Também na dramaturgia, José Nuno se destaca e deixa-nos três peças, a primeiro enquanto tradutor de Diogo Paiva de Andrade, a segunda com “O Cônsul” e a terceira com “Quando a tirania mata pelo silêncio” que Fernando Dacosta defende, no prefácio à obra, ser “uma peça teatral de uma profundidade e densidade invulgares na atual dramaturgia portuguesa, pelo seu classicismo estilístico, pela sua respiração cénica, pela sua espessura dramática, antes, temática, a que se junta a frontalidade do narrado”, apesar de antever que “esta obra não deve conhecer, dada a incomodidade que a caracteriza, subidas fáceis à cena”. Apesar da última peça, e mais recente do autor, estar centrada em figuras consagradas nas mais altas esferas do Porto, D. António Ferreira Gomes e D. Domingos de Pinho Brandão, e delas não transmitir uma imagem abonatória consentânea ao cargo que ocupavam, considero que todas as peças, sem exceção, são passíveis de serem representadas pelas melhores companhias e pelos melhores atores, haja para isso coragem, que público não faltará, pois é cada vez mais evidente que são necessárias peças verosímeis, que eduquem, que emocionem, que revoltem e que tragam para o palco temas, histórias, personagens e autores nacionais.
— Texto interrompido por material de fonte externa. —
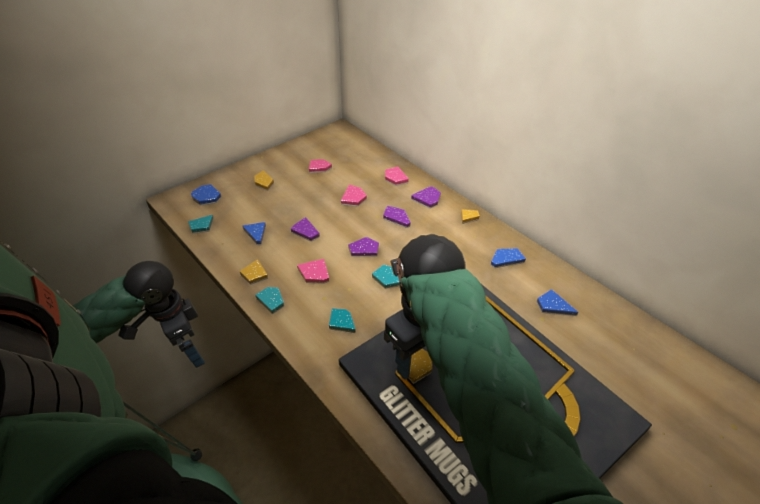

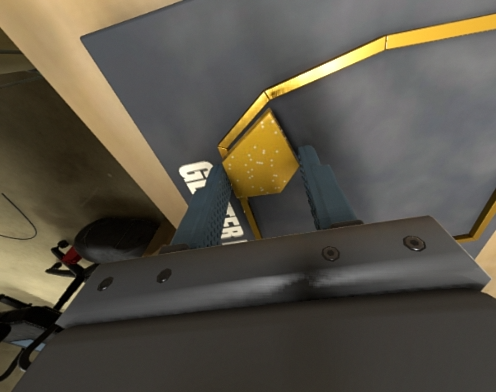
Faz falta a divergência de opiniões, o debate sério e respeitador de diferentes pontos de vista, a partilha de ideias contrárias, em prol da liberdade de expressão, do rigor da história e da formação da cidadania e do espírito crítico!

José Nuno Pereira Pinto, pelo seu percurso de vida singular, mas sobretudo pela dedicação em prol da educação e do ensino, do exemplo que nos lega e das obras que escreveu, merece todo o nosso reconhecimento e consideração, sendo com toda a legitimidade, um ilustre portuense, digno desta homenagem que aqui prestamos, para assinalar o seu 87.º aniversário.